ランナーズハイは、いつでも気軽に再現できるものではありません。辛抱強く一貫した不断の努力を続けて初めて到達できるのです。

- ウォームアップは念入りに:まずは10~15分ほど軽めのジョギングと動的ストレッチをして、後で燃え尽きることのないよう体を慣らします。 - 自分のペースを守る:高有酸素ゾーン(最大心拍数の70~80%)の維持を目指しましょう。目安は、“完全な文章にはならないが、ひと言ふた言程度なら話せる”くらいのキツさです。 - 走行時間を延ばす:ハイは通常、持続して頑張った後に訪れます。いつもよりも距離を延ばせば、ハッピーな気分を味わえるエンドカンナビノイドの放出が促される可能性が高まります。 - リズムを維持:呼吸とストライドをシンクロさせましょう。

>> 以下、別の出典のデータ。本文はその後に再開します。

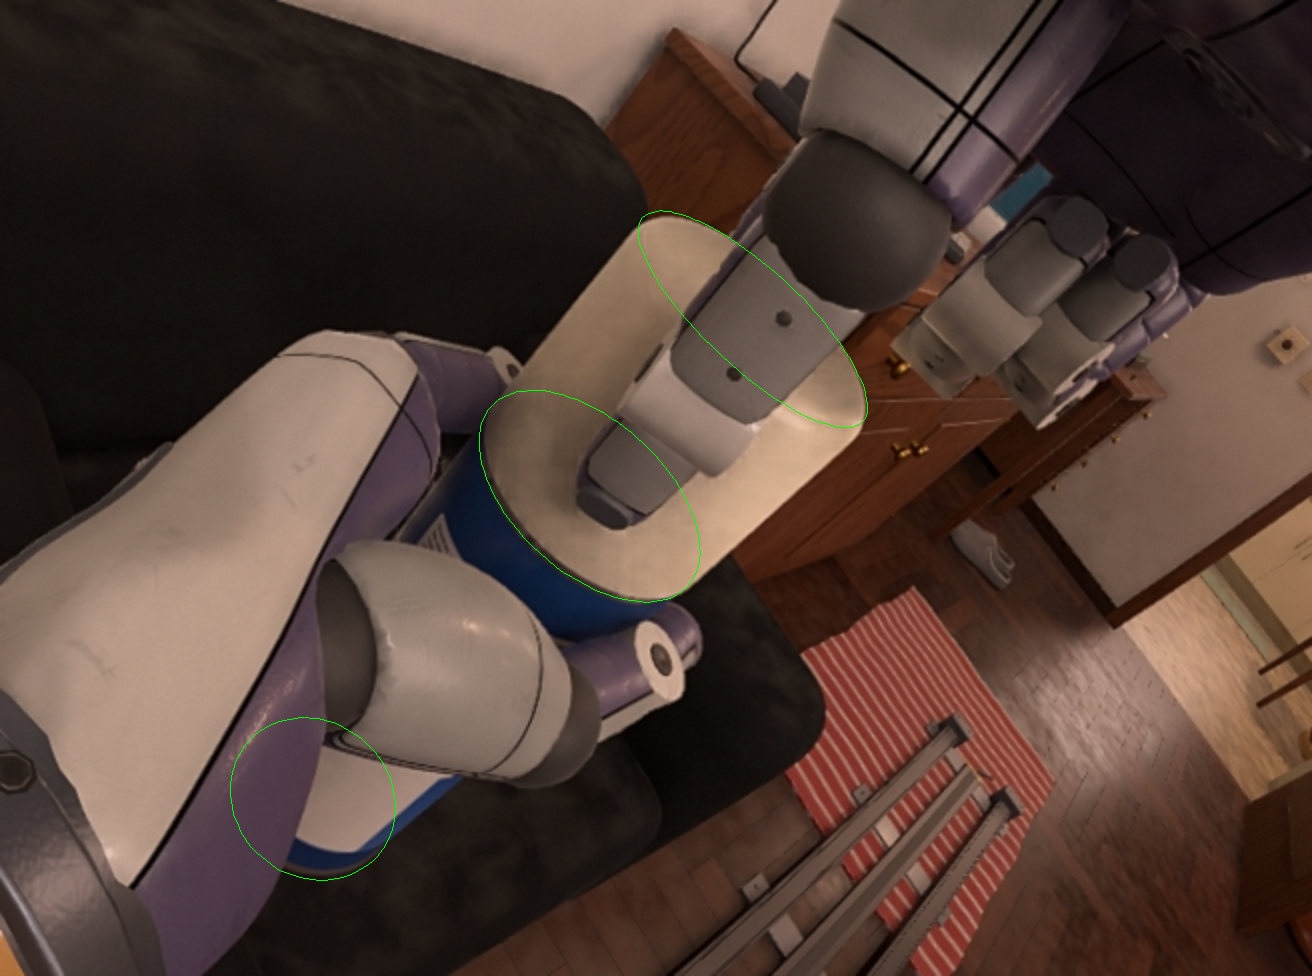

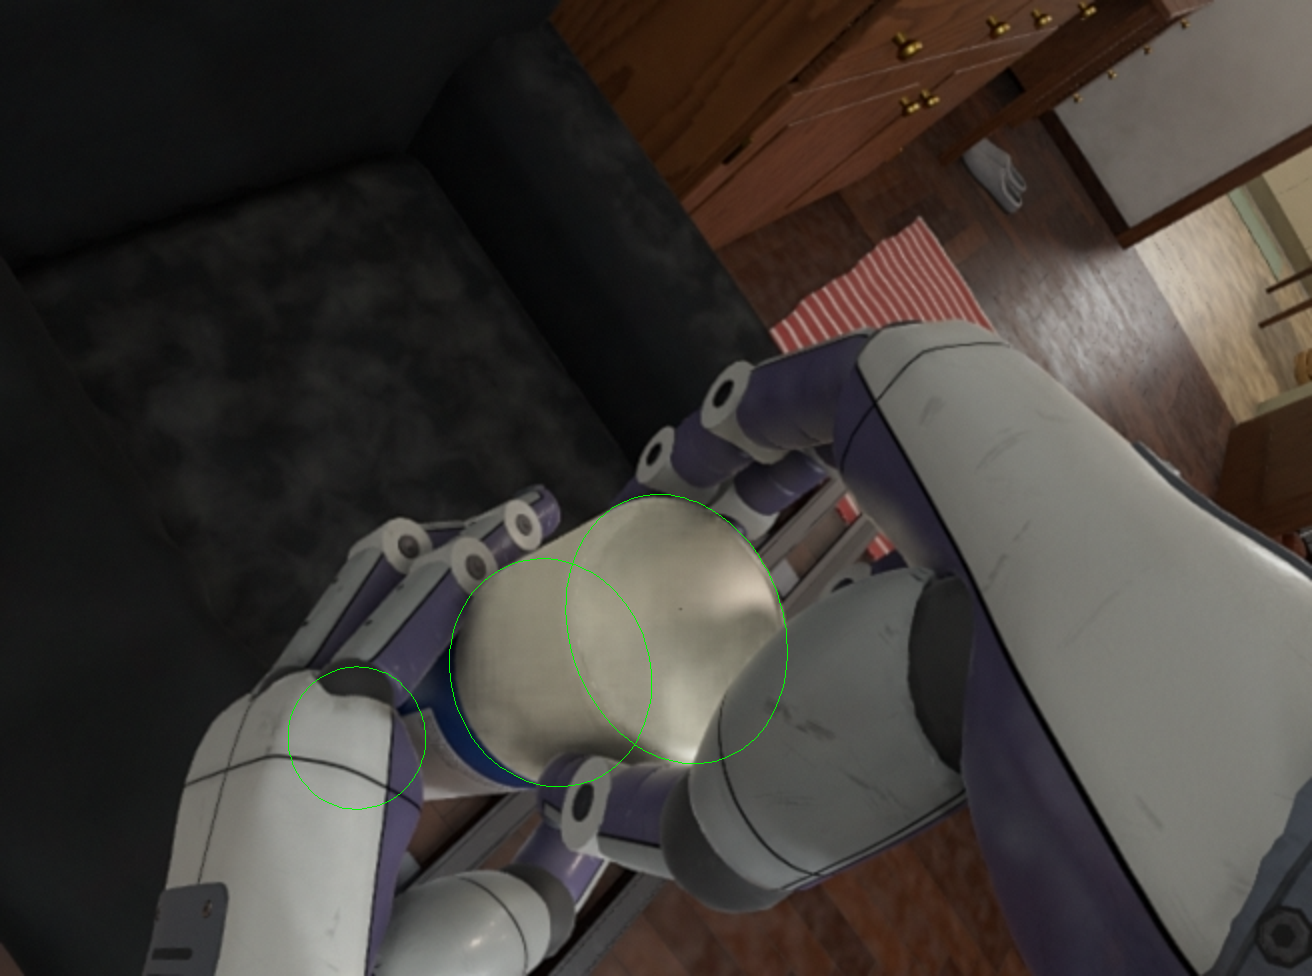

ひたすら同じことを繰り返すうちに、努力していることを忘れてフロー状態に入っていきます。 - いつもとは違う場所を走ってみる:草地やなだらかな地形でのトレイルランニングは、いつも以上に筋肉を使い、集中力も高まるためハイ状態に到達しやすくなります。 - 好みで音楽をお供に:BPM180以上のアップテンポな音楽はリズミカルに走り続ける助けになります。でも、プレイリストには頼らずに、自然のサウンドに浸って走るのもおすすめです。 - 体の動きに感覚を研ぎ澄ます:呼吸とストライドに集中しながら、ロードランニングシューズが地面を蹴る感触に注意を向けましょう。努力している最中にこうやって意識を向けるのは、そう簡単ではないはずです。 - 不快感に打ち克つ:ブレークスルーは多くの場合、力を振り絞った直後に訪れます。キツめのペースをあと数分間、なんとかキープすると、急にスイッチが入ったように緊張が解け、ふわふわと体が浮くような多幸感に包まれるはずです。

この状態に到達するまでには時間がかかりますが、以上を習慣として実践すればするほど、ゾーンに入って無理なく走る、というパワフルな感覚に心身ともに自然と滑り込めるようになるでしょう。

ランナーズハイを​目指そう​

一度でも経験すれば、また味わいたくなるランナーズハイ。大切なのは“今、この瞬間”だけを意識することです。体の動きに完全に集中するためには、気の散る要素をなくしましょう。身に着けているものに気を取られては意味がありません。

ランナーズハイを確実に達成できるウェアはありませんが、適切なランニングアパレル安定性に優れたランニングシューズがあれば、軽々とストライドを刻みながら、その瞬間にきっと近づけるはずです。

よく​ある​質問

ランナーズハイは身体に悪影響がありますか?

いいえ、ランナーズハイそのものに害はありません。これは自然な生化学的反応の一種であり、ストレスを緩和して気分を高めるものだからです。しかし、怖いもの知らずの感覚に陥って、痛みを無視したり、過剰トレーニングを重ねてしまうこともあるので、その点には注意してください。高揚感を楽しみつつ、身体の声にもきちんと耳を傾けましょう。鋭い痛みや長引く痛みがあれば、無理は禁物です。

ランナーズハイは本当に存在するの?

はい、ランナーズハイは科学的にも認知されている生理的状態です。かつてはエンドルフィンが主な要因と考えられていましたが、現在は、体内で自然に生成される化学物質エンドカンナビノイドが大きな役割を果たすことが証明されています。この感覚に辿り着くには忍耐と長時間の努力が必要なため、ランナーの中にはその存在を信じない人もいます。しかしランナーズハイは確かに発生する現象であり、努力をすれば経験が可能です。

ランナーズハイを引き起こすのはエンドカンナビノイドですか?

はい、そうです。現在の科学では、エンドカンナビノイドが主な原因だと考えられています。この微細な脂質分子が血液脳関門を通過してカンナビノイド受容体に結合すると、鎮静、鎮痛、多幸感が混じり合った独特な感覚が生まれます。簡単に言えば生来、体に組み込まれている、頑張ったことへのご褒美のシステムなのです。